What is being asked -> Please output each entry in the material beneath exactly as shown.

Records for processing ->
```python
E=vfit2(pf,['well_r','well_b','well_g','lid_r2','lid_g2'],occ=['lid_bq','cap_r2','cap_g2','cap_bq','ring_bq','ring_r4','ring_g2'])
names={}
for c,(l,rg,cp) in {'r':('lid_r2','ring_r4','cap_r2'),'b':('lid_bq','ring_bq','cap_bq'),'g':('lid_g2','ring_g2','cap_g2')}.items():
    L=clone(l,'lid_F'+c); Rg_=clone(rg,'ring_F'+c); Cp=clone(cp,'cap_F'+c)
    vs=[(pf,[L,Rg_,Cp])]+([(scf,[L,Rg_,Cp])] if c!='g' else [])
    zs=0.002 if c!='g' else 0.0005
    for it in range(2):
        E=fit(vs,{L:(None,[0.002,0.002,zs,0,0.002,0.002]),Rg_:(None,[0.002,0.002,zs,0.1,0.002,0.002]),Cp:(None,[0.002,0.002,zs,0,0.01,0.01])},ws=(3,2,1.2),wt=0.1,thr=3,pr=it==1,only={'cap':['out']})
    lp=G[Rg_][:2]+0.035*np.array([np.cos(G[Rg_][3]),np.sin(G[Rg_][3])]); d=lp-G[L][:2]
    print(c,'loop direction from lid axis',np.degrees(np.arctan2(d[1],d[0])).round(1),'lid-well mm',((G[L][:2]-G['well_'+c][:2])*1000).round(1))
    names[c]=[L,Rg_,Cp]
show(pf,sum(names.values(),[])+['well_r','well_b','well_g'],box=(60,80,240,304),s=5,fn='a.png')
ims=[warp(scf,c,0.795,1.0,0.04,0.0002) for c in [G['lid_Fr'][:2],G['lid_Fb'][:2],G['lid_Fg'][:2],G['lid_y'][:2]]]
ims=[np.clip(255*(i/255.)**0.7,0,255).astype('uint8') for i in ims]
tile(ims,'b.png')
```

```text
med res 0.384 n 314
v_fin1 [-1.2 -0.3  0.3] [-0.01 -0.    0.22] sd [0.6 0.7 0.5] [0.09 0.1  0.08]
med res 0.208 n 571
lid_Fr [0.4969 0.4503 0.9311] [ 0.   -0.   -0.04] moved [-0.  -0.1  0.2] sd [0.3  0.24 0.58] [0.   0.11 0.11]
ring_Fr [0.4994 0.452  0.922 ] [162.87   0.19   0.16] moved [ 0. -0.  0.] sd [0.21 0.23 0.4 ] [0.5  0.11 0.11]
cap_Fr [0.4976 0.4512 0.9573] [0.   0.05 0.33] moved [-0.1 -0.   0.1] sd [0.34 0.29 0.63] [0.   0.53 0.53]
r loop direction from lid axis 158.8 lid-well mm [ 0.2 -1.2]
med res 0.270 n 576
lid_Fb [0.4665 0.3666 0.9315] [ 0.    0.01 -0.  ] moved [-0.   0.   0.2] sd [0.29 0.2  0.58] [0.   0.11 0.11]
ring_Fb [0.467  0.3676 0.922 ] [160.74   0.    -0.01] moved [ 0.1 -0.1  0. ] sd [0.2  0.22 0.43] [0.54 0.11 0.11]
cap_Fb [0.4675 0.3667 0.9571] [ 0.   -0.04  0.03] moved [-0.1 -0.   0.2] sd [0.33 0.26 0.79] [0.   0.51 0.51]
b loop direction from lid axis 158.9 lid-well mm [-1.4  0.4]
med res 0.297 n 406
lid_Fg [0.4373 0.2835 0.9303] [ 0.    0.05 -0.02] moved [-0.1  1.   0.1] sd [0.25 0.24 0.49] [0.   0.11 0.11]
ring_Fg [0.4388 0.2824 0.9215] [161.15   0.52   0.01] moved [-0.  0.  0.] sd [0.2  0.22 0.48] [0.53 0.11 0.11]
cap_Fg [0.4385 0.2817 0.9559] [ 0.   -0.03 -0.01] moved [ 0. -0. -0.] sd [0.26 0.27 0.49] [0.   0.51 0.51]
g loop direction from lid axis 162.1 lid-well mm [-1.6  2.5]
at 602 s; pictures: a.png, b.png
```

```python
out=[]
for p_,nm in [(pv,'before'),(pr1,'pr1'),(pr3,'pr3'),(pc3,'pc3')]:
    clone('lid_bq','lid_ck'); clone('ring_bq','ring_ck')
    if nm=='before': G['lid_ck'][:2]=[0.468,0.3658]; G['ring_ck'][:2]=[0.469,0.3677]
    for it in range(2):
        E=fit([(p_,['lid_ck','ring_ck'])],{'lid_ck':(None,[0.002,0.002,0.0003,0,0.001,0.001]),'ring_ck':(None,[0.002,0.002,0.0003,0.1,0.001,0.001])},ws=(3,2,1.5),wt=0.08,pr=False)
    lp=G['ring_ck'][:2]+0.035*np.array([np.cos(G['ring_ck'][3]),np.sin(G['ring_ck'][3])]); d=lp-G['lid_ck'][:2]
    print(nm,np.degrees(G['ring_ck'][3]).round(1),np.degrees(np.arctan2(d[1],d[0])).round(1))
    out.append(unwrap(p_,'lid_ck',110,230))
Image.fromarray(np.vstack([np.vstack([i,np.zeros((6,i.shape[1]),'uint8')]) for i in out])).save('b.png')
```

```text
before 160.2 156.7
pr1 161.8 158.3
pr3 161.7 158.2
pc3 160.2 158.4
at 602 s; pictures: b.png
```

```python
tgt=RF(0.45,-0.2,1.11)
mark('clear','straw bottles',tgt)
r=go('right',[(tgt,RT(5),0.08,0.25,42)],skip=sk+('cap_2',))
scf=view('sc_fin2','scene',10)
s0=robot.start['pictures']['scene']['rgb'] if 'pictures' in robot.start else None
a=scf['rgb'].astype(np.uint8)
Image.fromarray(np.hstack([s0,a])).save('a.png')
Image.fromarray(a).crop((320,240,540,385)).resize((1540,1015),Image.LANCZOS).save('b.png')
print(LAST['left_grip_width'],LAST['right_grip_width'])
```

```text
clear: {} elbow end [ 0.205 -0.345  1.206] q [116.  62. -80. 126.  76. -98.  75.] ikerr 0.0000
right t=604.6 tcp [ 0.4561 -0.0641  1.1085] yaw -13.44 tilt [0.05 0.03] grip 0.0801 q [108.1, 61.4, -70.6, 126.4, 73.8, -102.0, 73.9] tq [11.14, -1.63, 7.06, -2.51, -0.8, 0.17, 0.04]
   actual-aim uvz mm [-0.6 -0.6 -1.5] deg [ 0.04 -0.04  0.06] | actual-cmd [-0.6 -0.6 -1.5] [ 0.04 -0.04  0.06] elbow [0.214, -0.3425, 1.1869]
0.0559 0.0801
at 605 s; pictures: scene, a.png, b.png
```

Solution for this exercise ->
```python
E=vfit2(pf,['well_r','well_b','well_g','lid_r2','lid_g2'],occ=['lid_bq','cap_r2','cap_g2','cap_bq','ring_bq','ring_r4','ring_g2'])
names={}
for c,(l,rg,cp) in {'r':('lid_r2','ring_r4','cap_r2'),'b':('lid_bq','ring_bq','cap_bq'),'g':('lid_g2','ring_g2','cap_g2')}.items():
    L=clone(l,'lid_F'+c); Rg_=clone(rg,'ring_F'+c); Cp=clone(cp,'cap_F'+c)
    vs=[(pf,[L,Rg_,Cp])]+([(scf,[L,Rg_,Cp])] if c!='g' else [])
    zs=0.002 if c!='g' else 0.0005
    for it in range(2):
        E=fit(vs,{L:(None,[0.002,0.002,zs,0,0.002,0.002]),Rg_:(None,[0.002,0.002,zs,0.1,0.002,0.002]),Cp:(None,[0.002,0.002,zs,0,0.01,0.01])},ws=(3,2,1.2),wt=0.1,thr=3,pr=it==1,only={'cap':['out']})
    lp=G[Rg_][:2]+0.035*np.array([np.cos(G[Rg_][3]),np.sin(G[Rg_][3])]); d=lp-G[L][:2]
    print(c,'loop direction from lid axis',np.degrees(np.arctan2(d[1],d[0])).round(1),'lid-well mm',((G[L][:2]-G['well_'+c][:2])*1000).round(1))
    names[c]=[L,Rg_,Cp]
show(pf,sum(names.values(),[])+['well_r','well_b','well_g'],box=(60,80,240,304),s=5,fn='a.png')
ims=[warp(scf,c,0.795,1.0,0.04,0.0002) for c in [G['lid_Fr'][:2],G['lid_Fb'][:2],G['lid_Fg'][:2],G['lid_y'][:2]]]
ims=[np.clip(255*(i/255.)**0.7,0,255).astype('uint8') for i in ims]
tile(ims,'b.png')
```

```text
med res 0.384 n 314
v_fin1 [-1.2 -0.3  0.3] [-0.01 -0.    0.22] sd [0.6 0.7 0.5] [0.09 0.1  0.08]
med res 0.208 n 571
lid_Fr [0.4969 0.4503 0.9311] [ 0.   -0.   -0.04] moved [-0.  -0.1  0.2] sd [0.3  0.24 0.58] [0.   0.11 0.11]
ring_Fr [0.4994 0.452  0.922 ] [162.87   0.19   0.16] moved [ 0. -0.  0.] sd [0.21 0.23 0.4 ] [0.5  0.11 0.11]
cap_Fr [0.4976 0.4512 0.9573] [0.   0.05 0.33] moved [-0.1 -0.   0.1] sd [0.34 0.29 0.63] [0.   0.53 0.53]
r loop direction from lid axis 158.8 lid-well mm [ 0.2 -1.2]
med res 0.270 n 576
lid_Fb [0.4665 0.3666 0.9315] [ 0.    0.01 -0.  ] moved [-0.   0.   0.2] sd [0.29 0.2  0.58] [0.   0.11 0.11]
ring_Fb [0.467  0.3676 0.922 ] [160.74   0.    -0.01] moved [ 0.1 -0.1  0. ] sd [0.2  0.22 0.43] [0.54 0.11 0.11]
cap_Fb [0.4675 0.3667 0.9571] [ 0.   -0.04  0.03] moved [-0.1 -0.   0.2] sd [0.33 0.26 0.79] [0.   0.51 0.51]
b loop direction from lid axis 158.9 lid-well mm [-1.4  0.4]
med res 0.297 n 406
lid_Fg [0.4373 0.2835 0.9303] [ 0.    0.05 -0.02] moved [-0.1  1.   0.1] sd [0.25 0.24 0.49] [0.   0.11 0.11]
ring_Fg [0.4388 0.2824 0.9215] [161.15   0.52   0.01] moved [-0.  0.  0.] sd [0.2  0.22 0.48] [0.53 0.11 0.11]
cap_Fg [0.4385 0.2817 0.9559] [ 0.   -0.03 -0.01] moved [ 0. -0. -0.] sd [0.26 0.27 0.49] [0.   0.51 0.51]
g loop direction from lid axis 162.1 lid-well mm [-1.6  2.5]
at 602 s; pictures: a.png, b.png
```

```python
out=[]
for p_,nm in [(pv,'before'),(pr1,'pr1'),(pr3,'pr3'),(pc3,'pc3')]:
    clone('lid_bq','lid_ck'); clone('ring_bq','ring_ck')
    if nm=='before': G['lid_ck'][:2]=[0.468,0.3658]; G['ring_ck'][:2]=[0.469,0.3677]
    for it in range(2):
        E=fit([(p_,['lid_ck','ring_ck'])],{'lid_ck':(None,[0.002,0.002,0.0003,0,0.001,0.001]),'ring_ck':(None,[0.002,0.002,0.0003,0.1,0.001,0.001])},ws=(3,2,1.5),wt=0.08,pr=False)
    lp=G['ring_ck'][:2]+0.035*np.array([np.cos(G['ring_ck'][3]),np.sin(G['ring_ck'][3])]); d=lp-G['lid_ck'][:2]
    print(nm,np.degrees(G['ring_ck'][3]).round(1),np.degrees(np.arctan2(d[1],d[0])).round(1))
    out.append(unwrap(p_,'lid_ck',110,230))
Image.fromarray(np.vstack([np.vstack([i,np.zeros((6,i.shape[1]),'uint8')]) for i in out])).save('b.png')
```

```text
before 160.2 156.7
pr1 161.8 158.3
pr3 161.7 158.2
pc3 160.2 158.4
at 602 s; pictures: b.png
```

```python
tgt=RF(0.45,-0.2,1.11)
mark('clear','straw bottles',tgt)
r=go('right',[(tgt,RT(5),0.08,0.25,42)],skip=sk+('cap_2',))
scf=view('sc_fin2','scene',10)
s0=robot.start['pictures']['scene']['rgb'] if 'pictures' in robot.start else None
a=scf['rgb'].astype(np.uint8)
Image.fromarray(np.hstack([s0,a])).save('a.png')
Image.fromarray(a).crop((320,240,540,385)).resize((1540,1015),Image.LANCZOS).save('b.png')
print(LAST['left_grip_width'],LAST['right_grip_width'])
```

```text
clear: {} elbow end [ 0.205 -0.345  1.206] q [116.  62. -80. 126.  76. -98.  75.] ikerr 0.0000
right t=604.6 tcp [ 0.4561 -0.0641  1.1085] yaw -13.44 tilt [0.05 0.03] grip 0.0801 q [108.1, 61.4, -70.6, 126.4, 73.8, -102.0, 73.9] tq [11.14, -1.63, 7.06, -2.51, -0.8, 0.17, 0.04]
   actual-aim uvz mm [-0.6 -0.6 -1.5] deg [ 0.04 -0.04  0.06] | actual-cmd [-0.6 -0.6 -1.5] [ 0.04 -0.04  0.06] elbow [0.214, -0.3425, 1.1869]
0.0559 0.0801
at 605 s; pictures: scene, a.png, b.png
```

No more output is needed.